INformasinasional.com – JAKARTA.Kasus kepemilikan Sertifikat Hak Guna Bangunan (SHGB) di perairan pesisir utara Tangerang, Banten, terus menjadi sorotan publik. Pasalnya, sertifikat tersebut mencakup wilayah laut—area yang seharusnya menjadi aset negara dan tidak diperuntukkan bagi kepemilikan pribadi maupun korporasi.
Jejak Korporasi dan Tokoh Berpengaruh
Salah satu perusahaan yang tercatat sebagai pemilik SHGB adalah PT Cahaya Inti Sentosa, perusahaan real estate dengan modal Rp89,1 miliar. Menariknya, perusahaan ini dimiliki oleh konsorsium besar, termasuk PT Agung Sedayu Group, PT Tunas Mekar, dan pengembang ternama Pantai Indah Kapuk (PIK) 2, dengan Nono Sampono, mantan pimpinan DPD RI dan eks Kepala Basarnas, sebagai direktur utamanya.

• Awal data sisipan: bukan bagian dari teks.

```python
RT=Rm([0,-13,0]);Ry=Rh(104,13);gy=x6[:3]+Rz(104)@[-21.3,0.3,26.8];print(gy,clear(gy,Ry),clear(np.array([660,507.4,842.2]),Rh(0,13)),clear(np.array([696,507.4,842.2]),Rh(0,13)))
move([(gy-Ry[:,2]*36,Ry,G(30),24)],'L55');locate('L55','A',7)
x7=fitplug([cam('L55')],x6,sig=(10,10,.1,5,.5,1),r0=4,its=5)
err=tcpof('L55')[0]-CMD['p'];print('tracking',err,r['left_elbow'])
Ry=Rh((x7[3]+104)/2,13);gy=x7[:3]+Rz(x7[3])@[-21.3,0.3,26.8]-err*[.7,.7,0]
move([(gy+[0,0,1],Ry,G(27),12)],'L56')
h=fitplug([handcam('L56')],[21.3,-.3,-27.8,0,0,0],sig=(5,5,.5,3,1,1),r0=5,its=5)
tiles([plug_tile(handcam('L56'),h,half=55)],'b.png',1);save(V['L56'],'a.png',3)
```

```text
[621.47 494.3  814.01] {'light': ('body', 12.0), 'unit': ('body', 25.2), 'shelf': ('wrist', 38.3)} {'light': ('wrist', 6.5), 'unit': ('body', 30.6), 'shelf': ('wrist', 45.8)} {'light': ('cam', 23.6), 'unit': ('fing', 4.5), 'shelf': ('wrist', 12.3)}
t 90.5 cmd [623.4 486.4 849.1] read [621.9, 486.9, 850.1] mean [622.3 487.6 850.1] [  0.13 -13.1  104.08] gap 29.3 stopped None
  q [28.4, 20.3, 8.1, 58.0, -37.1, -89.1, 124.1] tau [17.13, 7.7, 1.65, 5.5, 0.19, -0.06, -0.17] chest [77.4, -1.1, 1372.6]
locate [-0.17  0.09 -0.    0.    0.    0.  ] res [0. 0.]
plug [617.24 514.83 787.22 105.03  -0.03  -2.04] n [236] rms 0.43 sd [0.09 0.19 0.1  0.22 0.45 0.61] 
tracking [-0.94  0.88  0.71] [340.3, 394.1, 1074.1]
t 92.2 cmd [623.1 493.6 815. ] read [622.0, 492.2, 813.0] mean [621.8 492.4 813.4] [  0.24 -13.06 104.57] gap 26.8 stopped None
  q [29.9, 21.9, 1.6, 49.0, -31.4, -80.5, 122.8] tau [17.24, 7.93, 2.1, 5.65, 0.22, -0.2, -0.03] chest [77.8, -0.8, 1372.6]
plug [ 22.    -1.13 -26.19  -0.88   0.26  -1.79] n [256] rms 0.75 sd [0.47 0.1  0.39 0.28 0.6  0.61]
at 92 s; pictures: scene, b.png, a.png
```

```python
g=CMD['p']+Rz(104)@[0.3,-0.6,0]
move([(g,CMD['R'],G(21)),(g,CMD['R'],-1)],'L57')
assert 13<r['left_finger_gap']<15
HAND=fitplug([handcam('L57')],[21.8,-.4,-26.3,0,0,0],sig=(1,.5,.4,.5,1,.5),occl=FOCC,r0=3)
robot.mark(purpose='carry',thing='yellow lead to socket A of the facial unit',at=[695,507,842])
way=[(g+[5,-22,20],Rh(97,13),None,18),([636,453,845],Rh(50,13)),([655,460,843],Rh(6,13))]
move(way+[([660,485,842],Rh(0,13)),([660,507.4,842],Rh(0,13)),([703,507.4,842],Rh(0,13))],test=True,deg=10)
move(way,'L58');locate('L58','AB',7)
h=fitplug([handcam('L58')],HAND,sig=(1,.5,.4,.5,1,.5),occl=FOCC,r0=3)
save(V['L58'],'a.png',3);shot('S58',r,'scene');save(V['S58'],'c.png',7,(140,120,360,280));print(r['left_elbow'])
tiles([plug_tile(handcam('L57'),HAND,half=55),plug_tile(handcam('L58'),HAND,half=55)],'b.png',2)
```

Tak hanya itu, terdapat juga PT Intan Agung Makmur yang menguasai 234 bidang tanah dengan status SHGB. Berdasarkan data dari Kementerian Hukum dan HAM, perusahaan ini adalah hasil patungan PT Kusuma Anugerah Abadi dan PT Inti Indah Raya. Nama-nama besar seperti Freddy Numberi—purnawirawan TNI yang pernah menjabat Menteri Perhubungan—dan Belly Djaliel turut tercatat sebagai komisaris dan direktur di perusahaan afiliasi mereka, PT Multi Artha Pratama, anak usaha Agung Sedayu Group.
Polemik Penerbitan SHGB di Atas Laut
Menteri Agraria dan Tata Ruang (ATR)/Kepala Badan Pertanahan Nasional (BPN), Nusron Wahid, mengungkapkan bahwa SHGB di kawasan ini diterbitkan kepada dua perusahaan besar, yakni PT CL dan PT MAN. SHGB ini bahkan meliputi area seluas lebih dari 500 hektar, yang sebagian besar berada di luar garis pantai.
“Ini di laut ada SHGB yang luasnya itu 509,795 hektar. Inisial PT CL, 78 bidang, luasnya 90 hektar,” ujar Nusron dalam rapat bersama Komisi II DPR RI, Kamis (30/1/2025).
Namun, Nusron menegaskan bahwa Kementerian ATR/BPN tidak bisa serta-merta membatalkan SHGB tersebut karena keterbatasan kewenangan. Pembatalan hanya bisa dilakukan jika sertifikat berusia di bawah lima tahun. Untuk SHGB yang sudah lebih lama, kementerian harus menempuh jalur hukum dengan berkonsultasi ke Mahkamah Agung (MA).
Kejaksaan Agung Turun Tangan
Melihat adanya potensi pelanggaran hukum, Kejaksaan Agung RI mulai melakukan penelusuran terkait dugaan tindak pidana korupsi di balik penerbitan sertifikat ini. Kepala Pusat Penerangan Hukum (Kapuspenkum) Kejaksaan Agung, Harli Siregar, menyatakan bahwa pihaknya tengah mengumpulkan data dan menganalisis indikasi adanya pelanggaran.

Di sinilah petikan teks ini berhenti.